This is according to unaudited statements that the newspaper has seen recently. Further, the success of the collection campaign came amidst the prevailing economic downturn, heavy losses in the rice sector and widespread flooding in 2005 affecting all business sectors.
In 2004, then president Bharrat Jagdeo tasked a small group of persons with winding up the operations of the GNCB within a three-year period. In order to achieve this, the management looked an enhancing organizational capacity and implementing actions that eventually resulted in a sustained collection rate of $300 million per year.
Those strategies included implementing effective management of the consolidated loans portfolio, enhanced management of the entity and an effective litigation policy that produced acceptable results. According to information that this newspaper has seen, the loan portfolio decreased from 1,451 loans in December 2004 to 366 loans in December 2009.

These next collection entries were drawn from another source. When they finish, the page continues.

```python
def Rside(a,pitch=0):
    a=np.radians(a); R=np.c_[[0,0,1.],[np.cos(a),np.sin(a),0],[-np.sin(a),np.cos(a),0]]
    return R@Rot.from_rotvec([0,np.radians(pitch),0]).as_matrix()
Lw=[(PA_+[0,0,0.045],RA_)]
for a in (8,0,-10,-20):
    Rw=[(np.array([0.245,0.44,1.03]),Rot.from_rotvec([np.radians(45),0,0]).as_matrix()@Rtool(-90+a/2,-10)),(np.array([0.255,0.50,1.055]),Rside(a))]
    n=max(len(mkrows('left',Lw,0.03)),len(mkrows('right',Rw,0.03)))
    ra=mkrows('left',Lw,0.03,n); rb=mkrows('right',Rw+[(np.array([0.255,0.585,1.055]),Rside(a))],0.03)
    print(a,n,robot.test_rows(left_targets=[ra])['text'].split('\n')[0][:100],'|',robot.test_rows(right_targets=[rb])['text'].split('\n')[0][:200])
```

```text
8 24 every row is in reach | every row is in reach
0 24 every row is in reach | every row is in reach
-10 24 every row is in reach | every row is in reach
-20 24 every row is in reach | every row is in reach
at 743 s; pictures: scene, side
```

“GNCB has for all intents and purposes wrapped up,” Keith Burrowes, who had been appointed general manager of the management team, said when contacted by Stabroek News. “The [then] president had asked me some time ago to get involved in wrapping up the entity. There were a number of loans that were given out and not repaid because of one reason or another,” he said, noting that he is no longer at the helm of that entity.
Burrowes said the person who served as general manager prior to him was in the position for a number of years and in terms of performance did not meet anywhere close to the amounts that were outstanding.

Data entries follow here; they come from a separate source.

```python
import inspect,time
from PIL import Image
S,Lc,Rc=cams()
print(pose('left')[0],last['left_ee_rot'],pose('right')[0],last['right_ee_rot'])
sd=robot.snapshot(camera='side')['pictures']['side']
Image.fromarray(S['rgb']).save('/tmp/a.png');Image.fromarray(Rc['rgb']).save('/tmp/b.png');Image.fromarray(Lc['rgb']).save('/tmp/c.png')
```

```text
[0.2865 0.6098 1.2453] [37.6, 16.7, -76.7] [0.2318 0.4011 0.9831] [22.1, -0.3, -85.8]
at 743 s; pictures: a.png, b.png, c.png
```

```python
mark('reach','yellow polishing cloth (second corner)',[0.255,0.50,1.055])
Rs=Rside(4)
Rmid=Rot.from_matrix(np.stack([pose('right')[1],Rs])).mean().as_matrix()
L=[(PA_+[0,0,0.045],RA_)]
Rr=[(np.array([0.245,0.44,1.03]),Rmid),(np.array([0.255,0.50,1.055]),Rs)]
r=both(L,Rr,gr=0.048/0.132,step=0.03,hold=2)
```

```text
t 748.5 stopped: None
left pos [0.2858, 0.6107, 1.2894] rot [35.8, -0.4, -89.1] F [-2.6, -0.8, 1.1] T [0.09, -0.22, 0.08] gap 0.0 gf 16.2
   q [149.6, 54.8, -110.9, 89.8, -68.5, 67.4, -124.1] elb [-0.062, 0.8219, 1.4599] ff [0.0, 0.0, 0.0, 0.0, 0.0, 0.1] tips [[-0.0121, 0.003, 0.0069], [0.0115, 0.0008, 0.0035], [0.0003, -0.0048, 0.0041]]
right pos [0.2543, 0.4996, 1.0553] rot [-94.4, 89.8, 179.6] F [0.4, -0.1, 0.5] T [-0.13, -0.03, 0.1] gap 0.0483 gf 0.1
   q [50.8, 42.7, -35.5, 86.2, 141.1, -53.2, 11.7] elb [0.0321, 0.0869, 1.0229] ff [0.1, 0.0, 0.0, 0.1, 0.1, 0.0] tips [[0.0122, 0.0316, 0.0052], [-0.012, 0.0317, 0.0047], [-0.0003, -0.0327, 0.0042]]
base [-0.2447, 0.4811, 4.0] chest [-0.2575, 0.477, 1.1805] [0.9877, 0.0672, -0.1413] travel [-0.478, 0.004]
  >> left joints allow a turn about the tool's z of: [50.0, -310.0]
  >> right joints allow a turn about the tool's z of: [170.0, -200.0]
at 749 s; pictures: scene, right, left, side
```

“I would consider the amounts of money expended, even though it may have been a grant of US$1 million that was used to pay this individual and a few other contractors, a waste of resources.

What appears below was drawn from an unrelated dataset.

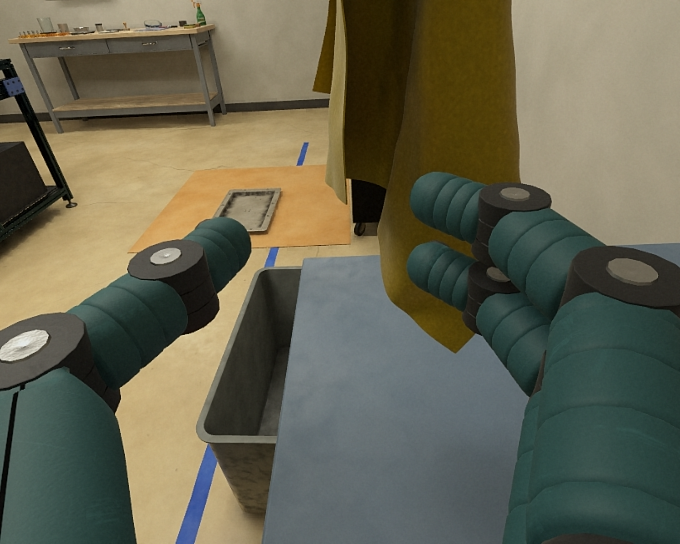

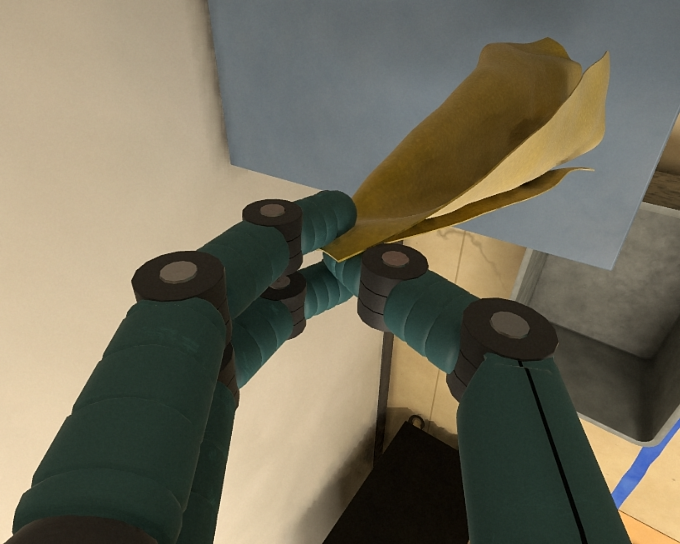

However it was linked to conditionalities of the World Bank and other international financial institutions,” he said. Burrowes said once permission was granted from those above him, he would be prepared to make a report on the wrapping up and debt recovery of GNCB public.
He said when the National Bank of Industry and Commerce (now Republic Bank Guyana Limited) took over GNCB, it did not take over the loans that GNCB had outstanding. “It was determined that these loans could not be recovered for several reasons,” he said.
“Now for the short time that I was there, a debt recovery policy document was prepared and a number of the persons who did not repay their loans are in front of the courts now,” he said.
He said while a number of persons have been sent off from GNCB, “we still have a small team of experienced persons and they with other experts are currently speaking with President Donald Ramotar with regard to a proposal for the establishment of a development bank.”
Burrowes said it was the intention of the government to have such a mechanism in place to recover other monies owned to the government.